In this talk, Chris P. C. Chung discusses the contours of a global and bottom-up approach that decenters the dispute’s origins from the nation-state. He examines predominantly top-down government archival files on the islands from the bottom-up; traces the global historical connections and developments that vitally fuelled the modern formation of China’s island claims in the early 20th century; and dissects the central roles that non-government peoples with widely diverging interests and worldviews played in Chinese maritime discourse production. This decentering approach yields a more critical and comprehensive history of maritime claims-making — and of national identity formation — in Taiwan and mainland China.

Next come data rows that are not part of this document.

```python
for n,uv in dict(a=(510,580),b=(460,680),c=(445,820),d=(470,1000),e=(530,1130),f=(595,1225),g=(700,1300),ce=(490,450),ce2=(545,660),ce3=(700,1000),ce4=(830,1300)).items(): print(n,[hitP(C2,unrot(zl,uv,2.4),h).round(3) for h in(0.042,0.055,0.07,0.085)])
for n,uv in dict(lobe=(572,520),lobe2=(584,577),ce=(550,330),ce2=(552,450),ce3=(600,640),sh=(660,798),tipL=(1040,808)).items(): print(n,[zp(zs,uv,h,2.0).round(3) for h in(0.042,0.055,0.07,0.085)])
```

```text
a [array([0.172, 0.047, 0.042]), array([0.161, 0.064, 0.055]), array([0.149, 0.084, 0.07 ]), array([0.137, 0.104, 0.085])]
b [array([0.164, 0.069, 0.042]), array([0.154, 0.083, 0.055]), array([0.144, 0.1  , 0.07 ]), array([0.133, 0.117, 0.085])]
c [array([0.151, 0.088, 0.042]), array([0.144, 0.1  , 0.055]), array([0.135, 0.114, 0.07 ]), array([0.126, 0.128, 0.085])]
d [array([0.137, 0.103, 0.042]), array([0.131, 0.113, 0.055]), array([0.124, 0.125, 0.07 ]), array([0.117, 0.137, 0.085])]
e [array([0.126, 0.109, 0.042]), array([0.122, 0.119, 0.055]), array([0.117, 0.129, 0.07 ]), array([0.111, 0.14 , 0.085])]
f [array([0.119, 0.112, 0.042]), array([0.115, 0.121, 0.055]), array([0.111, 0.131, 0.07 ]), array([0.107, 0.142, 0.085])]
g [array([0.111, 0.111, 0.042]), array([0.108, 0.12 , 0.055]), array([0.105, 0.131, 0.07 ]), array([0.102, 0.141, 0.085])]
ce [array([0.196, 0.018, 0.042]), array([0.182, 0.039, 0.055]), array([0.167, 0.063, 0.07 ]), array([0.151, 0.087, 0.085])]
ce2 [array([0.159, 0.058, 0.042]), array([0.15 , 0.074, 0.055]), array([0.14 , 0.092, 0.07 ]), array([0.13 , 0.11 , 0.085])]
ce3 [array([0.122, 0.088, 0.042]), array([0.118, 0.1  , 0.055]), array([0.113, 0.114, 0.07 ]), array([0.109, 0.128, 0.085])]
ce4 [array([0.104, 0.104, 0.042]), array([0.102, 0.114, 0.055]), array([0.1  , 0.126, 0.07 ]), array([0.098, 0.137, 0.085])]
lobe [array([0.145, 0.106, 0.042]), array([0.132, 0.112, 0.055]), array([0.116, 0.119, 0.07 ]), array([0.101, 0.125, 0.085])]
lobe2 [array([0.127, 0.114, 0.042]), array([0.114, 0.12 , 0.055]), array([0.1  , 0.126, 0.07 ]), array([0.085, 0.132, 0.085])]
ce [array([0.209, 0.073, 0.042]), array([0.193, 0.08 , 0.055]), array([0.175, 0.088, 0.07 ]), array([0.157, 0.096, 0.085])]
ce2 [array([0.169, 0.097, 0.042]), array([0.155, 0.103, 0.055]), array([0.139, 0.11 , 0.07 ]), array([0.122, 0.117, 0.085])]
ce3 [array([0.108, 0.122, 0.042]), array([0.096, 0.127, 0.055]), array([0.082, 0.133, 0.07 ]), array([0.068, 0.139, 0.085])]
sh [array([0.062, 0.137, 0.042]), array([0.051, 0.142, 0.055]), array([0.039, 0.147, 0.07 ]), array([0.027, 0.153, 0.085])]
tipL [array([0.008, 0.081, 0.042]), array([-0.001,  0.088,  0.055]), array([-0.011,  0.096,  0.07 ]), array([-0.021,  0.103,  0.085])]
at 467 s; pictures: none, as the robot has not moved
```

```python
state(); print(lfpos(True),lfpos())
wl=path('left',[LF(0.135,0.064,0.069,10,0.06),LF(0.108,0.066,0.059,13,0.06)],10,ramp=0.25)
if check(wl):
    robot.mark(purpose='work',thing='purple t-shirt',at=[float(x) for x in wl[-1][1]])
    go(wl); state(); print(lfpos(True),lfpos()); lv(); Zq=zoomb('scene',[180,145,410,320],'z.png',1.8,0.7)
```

Chris P.C. Chung is a doctoral candidate in history at the University of Toronto. Using the South China Sea islands dispute as a case study, Chung’s research investigates how the global flow of ideas and activities of everyday people vitally informed Chinese state conceptions of space and sovereignty in the maritime frontier since the late 18th century. His recently submitted doctoral dissertation, Fluid Realms: Chinese Visions of Maritime Space in the South China Sea Islands, has been supported by the Social Sciences and Humanities Research Council of Canada. It explores the pivotal roles that non-government actors across the globe played in Qing and Republican Chinese claims-making over the Pratas, Paracel, and Spratly Islands, such as fishers, merchants, and community organizations. It extensively draws from largely unused Qing and Republican archival files that directly detailed official Chinese deliberations on the islands issue and the maritime frontier more generally.